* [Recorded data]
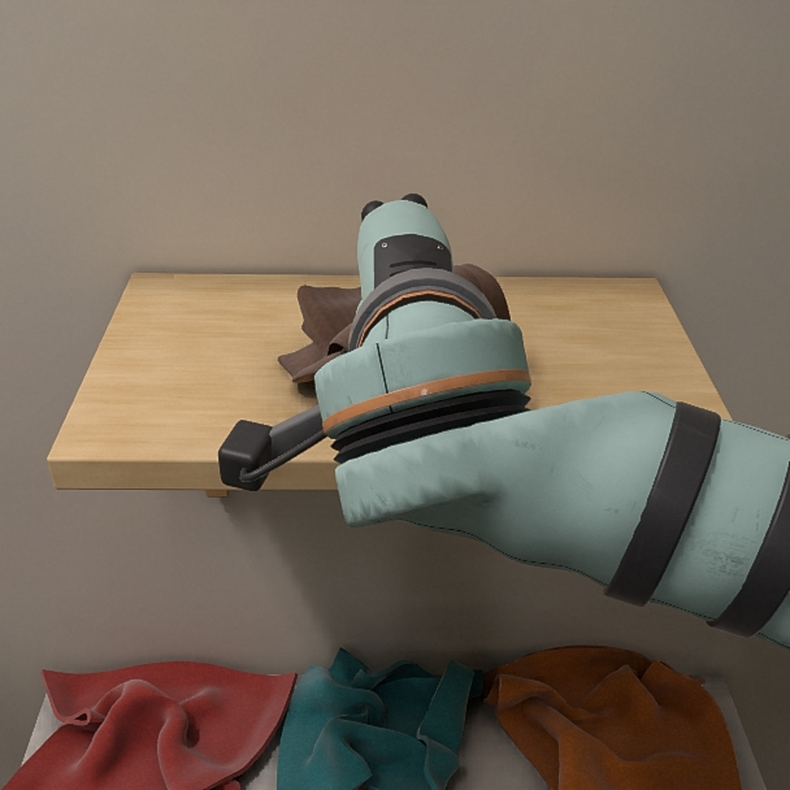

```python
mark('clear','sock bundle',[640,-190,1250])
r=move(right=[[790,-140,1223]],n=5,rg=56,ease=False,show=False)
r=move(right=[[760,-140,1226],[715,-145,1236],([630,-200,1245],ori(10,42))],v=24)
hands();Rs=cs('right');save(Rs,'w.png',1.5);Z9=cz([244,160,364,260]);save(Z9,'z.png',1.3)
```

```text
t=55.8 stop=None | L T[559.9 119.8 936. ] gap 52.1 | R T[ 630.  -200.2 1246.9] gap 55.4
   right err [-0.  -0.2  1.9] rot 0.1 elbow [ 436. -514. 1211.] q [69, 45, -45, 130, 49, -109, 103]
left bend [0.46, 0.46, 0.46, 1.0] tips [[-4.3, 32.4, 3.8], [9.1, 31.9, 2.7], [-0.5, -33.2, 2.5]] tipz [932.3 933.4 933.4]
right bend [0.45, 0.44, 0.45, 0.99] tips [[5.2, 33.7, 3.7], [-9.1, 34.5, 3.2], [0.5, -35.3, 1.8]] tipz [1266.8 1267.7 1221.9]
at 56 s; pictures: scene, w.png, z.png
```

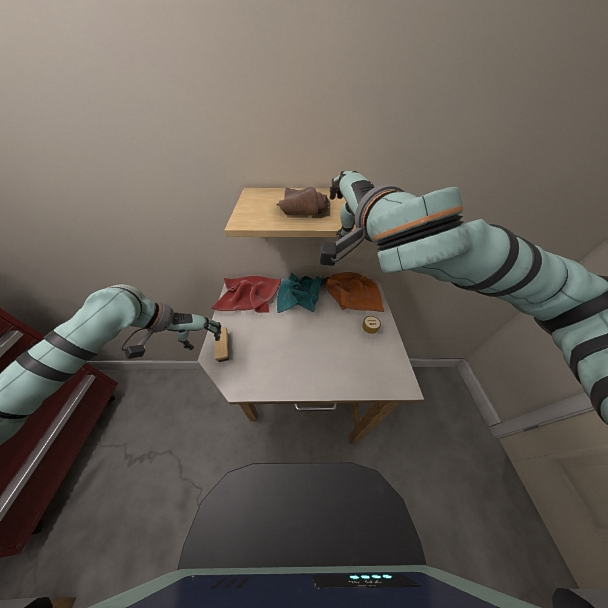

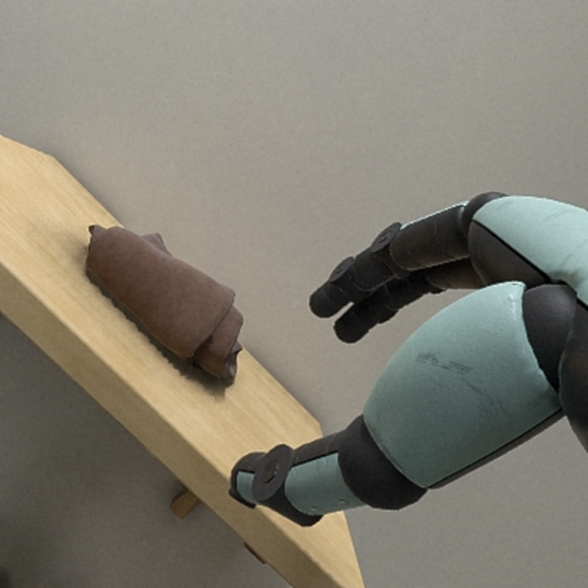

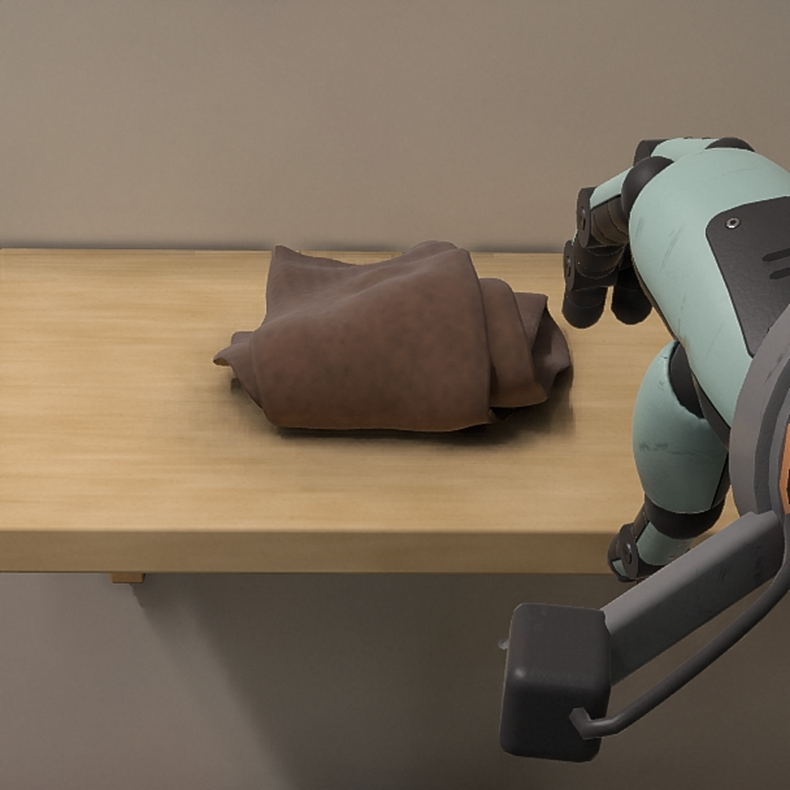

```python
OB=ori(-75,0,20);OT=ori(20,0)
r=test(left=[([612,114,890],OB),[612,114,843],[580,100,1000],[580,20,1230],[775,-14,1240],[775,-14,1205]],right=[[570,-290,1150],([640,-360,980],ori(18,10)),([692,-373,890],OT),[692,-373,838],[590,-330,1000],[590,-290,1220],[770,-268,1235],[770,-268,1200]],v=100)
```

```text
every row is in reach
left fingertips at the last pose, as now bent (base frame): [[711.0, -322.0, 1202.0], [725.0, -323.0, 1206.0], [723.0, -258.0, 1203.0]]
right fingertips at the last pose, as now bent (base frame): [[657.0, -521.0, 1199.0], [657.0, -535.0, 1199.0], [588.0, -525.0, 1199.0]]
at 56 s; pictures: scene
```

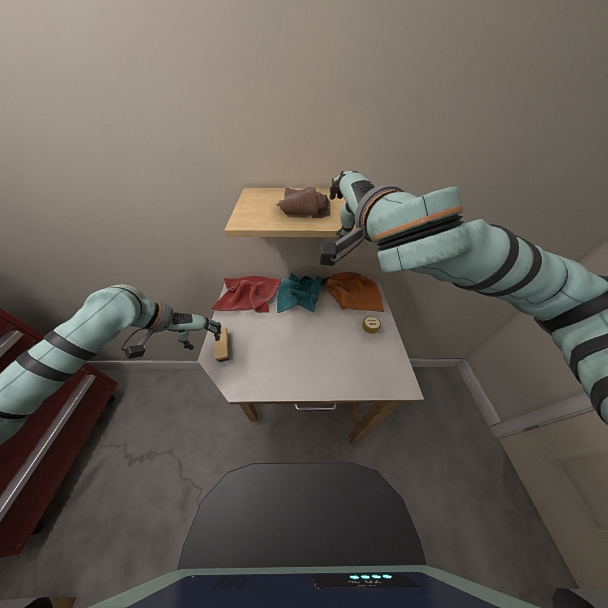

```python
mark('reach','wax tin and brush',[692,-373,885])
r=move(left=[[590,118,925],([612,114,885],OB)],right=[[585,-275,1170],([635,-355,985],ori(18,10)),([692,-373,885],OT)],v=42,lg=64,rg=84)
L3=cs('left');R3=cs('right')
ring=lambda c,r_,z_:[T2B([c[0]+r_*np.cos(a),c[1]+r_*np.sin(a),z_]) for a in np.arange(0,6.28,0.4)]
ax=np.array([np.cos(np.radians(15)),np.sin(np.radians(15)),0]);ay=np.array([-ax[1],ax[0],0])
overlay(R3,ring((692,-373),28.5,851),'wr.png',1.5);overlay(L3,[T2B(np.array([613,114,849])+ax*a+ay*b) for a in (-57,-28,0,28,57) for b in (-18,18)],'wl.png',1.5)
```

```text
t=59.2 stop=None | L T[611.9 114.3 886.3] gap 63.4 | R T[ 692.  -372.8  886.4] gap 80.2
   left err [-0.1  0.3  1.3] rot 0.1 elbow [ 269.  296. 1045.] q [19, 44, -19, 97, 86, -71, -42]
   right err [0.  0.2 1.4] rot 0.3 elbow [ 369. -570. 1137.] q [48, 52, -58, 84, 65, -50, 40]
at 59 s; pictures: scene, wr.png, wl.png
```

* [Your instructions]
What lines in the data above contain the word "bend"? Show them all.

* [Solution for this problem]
left bend [0.46, 0.46, 0.46, 1.0] tips [[-4.3, 32.4, 3.8], [9.1, 31.9, 2.7], [-0.5, -33.2, 2.5]] tipz [932.3 933.4 933.4]
right bend [0.45, 0.44, 0.45, 0.99] tips [[5.2, 33.7, 3.7], [-9.1, 34.5, 3.2], [0.5, -35.3, 1.8]] tipz [1266.8 1267.7 1221.9]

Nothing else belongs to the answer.